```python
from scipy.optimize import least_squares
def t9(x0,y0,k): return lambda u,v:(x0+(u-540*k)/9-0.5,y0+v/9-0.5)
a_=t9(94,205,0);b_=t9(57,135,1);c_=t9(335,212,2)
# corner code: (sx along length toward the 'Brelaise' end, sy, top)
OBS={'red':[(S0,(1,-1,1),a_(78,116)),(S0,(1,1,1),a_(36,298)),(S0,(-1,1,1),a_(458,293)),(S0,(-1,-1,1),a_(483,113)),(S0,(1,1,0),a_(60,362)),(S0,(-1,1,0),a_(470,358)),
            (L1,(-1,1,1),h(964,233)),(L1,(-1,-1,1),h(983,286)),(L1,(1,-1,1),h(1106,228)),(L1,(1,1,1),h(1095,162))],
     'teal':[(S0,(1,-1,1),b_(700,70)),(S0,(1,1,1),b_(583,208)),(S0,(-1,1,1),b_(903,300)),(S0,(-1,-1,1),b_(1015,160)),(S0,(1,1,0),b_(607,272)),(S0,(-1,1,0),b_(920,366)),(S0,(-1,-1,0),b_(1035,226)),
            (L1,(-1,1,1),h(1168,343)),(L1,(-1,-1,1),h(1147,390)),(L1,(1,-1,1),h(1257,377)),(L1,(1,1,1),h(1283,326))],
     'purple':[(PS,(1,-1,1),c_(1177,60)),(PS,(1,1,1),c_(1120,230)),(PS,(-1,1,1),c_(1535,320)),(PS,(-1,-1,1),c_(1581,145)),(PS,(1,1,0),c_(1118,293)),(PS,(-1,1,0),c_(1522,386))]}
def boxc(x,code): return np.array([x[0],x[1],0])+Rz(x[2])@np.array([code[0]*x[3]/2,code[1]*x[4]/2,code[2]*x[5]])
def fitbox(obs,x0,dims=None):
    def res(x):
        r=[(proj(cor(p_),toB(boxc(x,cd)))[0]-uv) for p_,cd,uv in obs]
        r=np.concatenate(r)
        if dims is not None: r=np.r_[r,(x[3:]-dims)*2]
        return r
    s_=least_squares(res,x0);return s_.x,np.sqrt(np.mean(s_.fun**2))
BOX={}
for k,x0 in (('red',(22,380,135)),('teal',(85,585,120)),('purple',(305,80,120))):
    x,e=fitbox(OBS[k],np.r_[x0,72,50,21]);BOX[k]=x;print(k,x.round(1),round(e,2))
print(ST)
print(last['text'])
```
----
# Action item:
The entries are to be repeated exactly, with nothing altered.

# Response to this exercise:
```python
from scipy.optimize import least_squares
def t9(x0,y0,k): return lambda u,v:(x0+(u-540*k)/9-0.5,y0+v/9-0.5)
a_=t9(94,205,0);b_=t9(57,135,1);c_=t9(335,212,2)
# corner code: (sx along length toward the 'Brelaise' end, sy, top)
OBS={'red':[(S0,(1,-1,1),a_(78,116)),(S0,(1,1,1),a_(36,298)),(S0,(-1,1,1),a_(458,293)),(S0,(-1,-1,1),a_(483,113)),(S0,(1,1,0),a_(60,362)),(S0,(-1,1,0),a_(470,358)),
            (L1,(-1,1,1),h(964,233)),(L1,(-1,-1,1),h(983,286)),(L1,(1,-1,1),h(1106,228)),(L1,(1,1,1),h(1095,162))],
     'teal':[(S0,(1,-1,1),b_(700,70)),(S0,(1,1,1),b_(583,208)),(S0,(-1,1,1),b_(903,300)),(S0,(-1,-1,1),b_(1015,160)),(S0,(1,1,0),b_(607,272)),(S0,(-1,1,0),b_(920,366)),(S0,(-1,-1,0),b_(1035,226)),
            (L1,(-1,1,1),h(1168,343)),(L1,(-1,-1,1),h(1147,390)),(L1,(1,-1,1),h(1257,377)),(L1,(1,1,1),h(1283,326))],
     'purple':[(PS,(1,-1,1),c_(1177,60)),(PS,(1,1,1),c_(1120,230)),(PS,(-1,1,1),c_(1535,320)),(PS,(-1,-1,1),c_(1581,145)),(PS,(1,1,0),c_(1118,293)),(PS,(-1,1,0),c_(1522,386))]}
def boxc(x,code): return np.array([x[0],x[1],0])+Rz(x[2])@np.array([code[0]*x[3]/2,code[1]*x[4]/2,code[2]*x[5]])
def fitbox(obs,x0,dims=None):
    def res(x):
        r=[(proj(cor(p_),toB(boxc(x,cd)))[0]-uv) for p_,cd,uv in obs]
        r=np.concatenate(r)
        if dims is not None: r=np.r_[r,(x[3:]-dims)*2]
        return r
    s_=least_squares(res,x0);return s_.x,np.sqrt(np.mean(s_.fun**2))
BOX={}
for k,x0 in (('red',(22,380,135)),('teal',(85,585,120)),('purple',(305,80,120))):
    x,e=fitbox(OBS[k],np.r_[x0,72,50,21]);BOX[k]=x;print(k,x.round(1),round(e,2))
print(ST)
print(last['text'])
```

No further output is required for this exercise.